Ultimately, you need a solid data aggregation strategy and solution. Do not underestimate the work that might fall on your data science or IT/development team to connect all these pipes. In fact on our PubsOnly call, some decisions were made based on the desire to not be reliant on the data science/Business Intelligence team to get the data they needed. We recommend building a bridge with these other departments as part of a larger organizational data strategy.
Data aggregation is only part of the solution. Time to visualize. This is where the major solutions start to differentiate and new players are introduced. A visualization strategy is going to be driven by who these visualizations are for. The requirements for an operations team is much different than the C-Suite in this regard. Several publishers expressed that some decisions about what solutions they settled on was driven by what management needed. One pub brought up the great point that management didn't want to have to log into multiple systems for multiple dashboards. Centralizing your visualizations may be as important as aggregating your data in one place.
To that point, if you are considering a solution, it is very important that you look beyond your department and at the organization as a whole. If the company is going to diversify their revenue streams beyond digital advertising, make sure your solution is going to accommodate that need.

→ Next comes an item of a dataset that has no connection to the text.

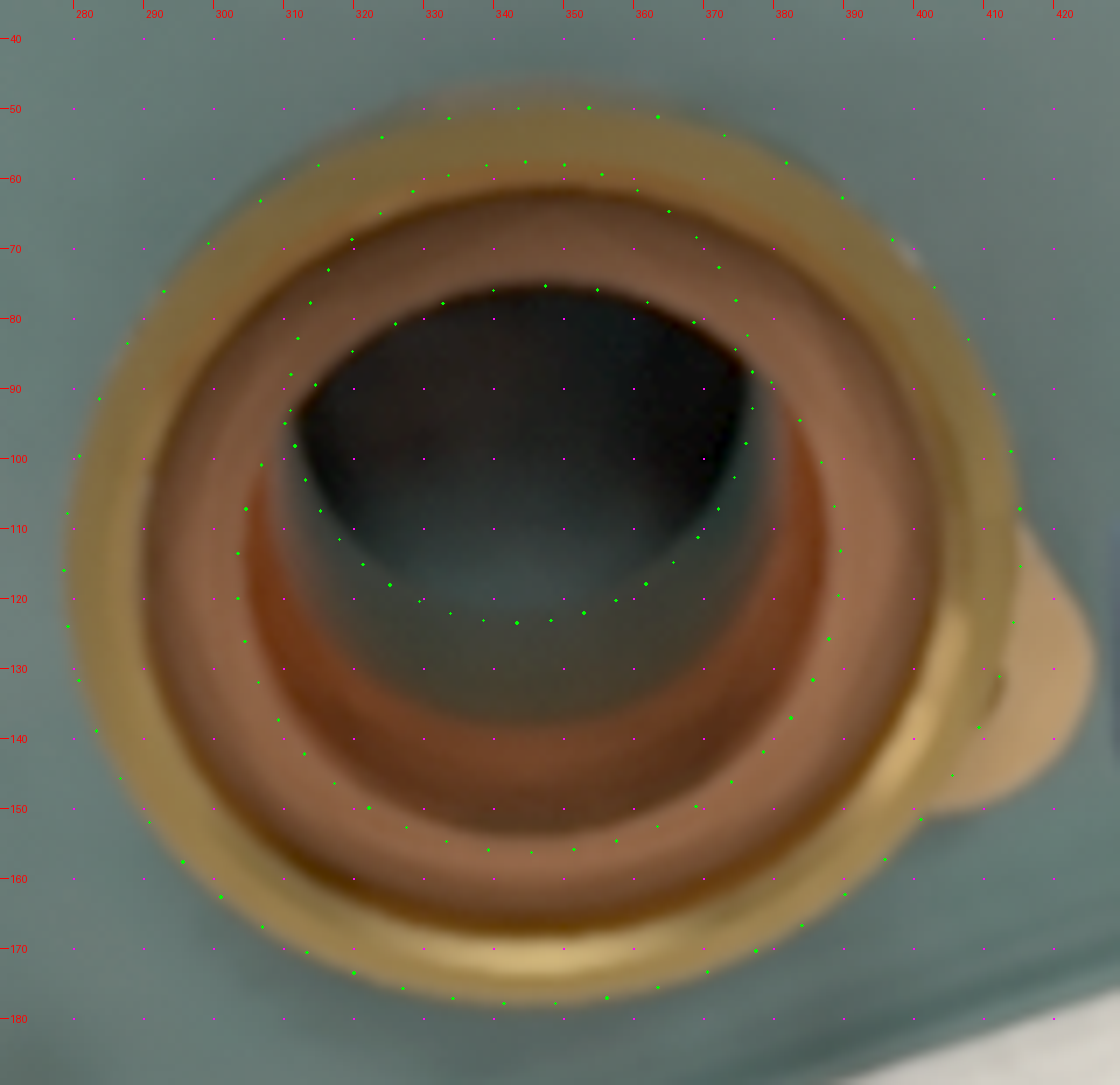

This is where other players came into the discussion. A few opted to use multiple solutions: a STAQ or Ad-Juster (DoubleVerify) with a Domo or Tableau. This allowed them to get the ad tech data aggregation they needed and the visualizations the way they wanted them. I should note that one publisher was primarily using Domo – they opted to do the mappings themselves.
My recommendation in this regard is having multiple solutions (at least one to aggregate and one to visualize) might make sense if you have the budget. You need to consider if the ad tech data focused solutions can match what other solutions can do in terms of machine learning capabilities (now and in the future), flexibility, and ability to ingest lots of different kinds of data. I ask you, on this topic and others: push the vendors in our industry. Data visualization is going to continue to evolve rapidly over the next 5 to 10 years, not just in our industry but in all industries. These vendors know that. Help them shape that roadmap as a true partner.
Last thought: as I discussed with Ben Reid of Elasticiti, all companies like to say they are data-driven organizations. They are not. However, that can change. What it requires is someone (you) to start getting things aligned to get to that point. Visualize yourself making data visualization happen for your company (what a terrible pun to end on. Sorry).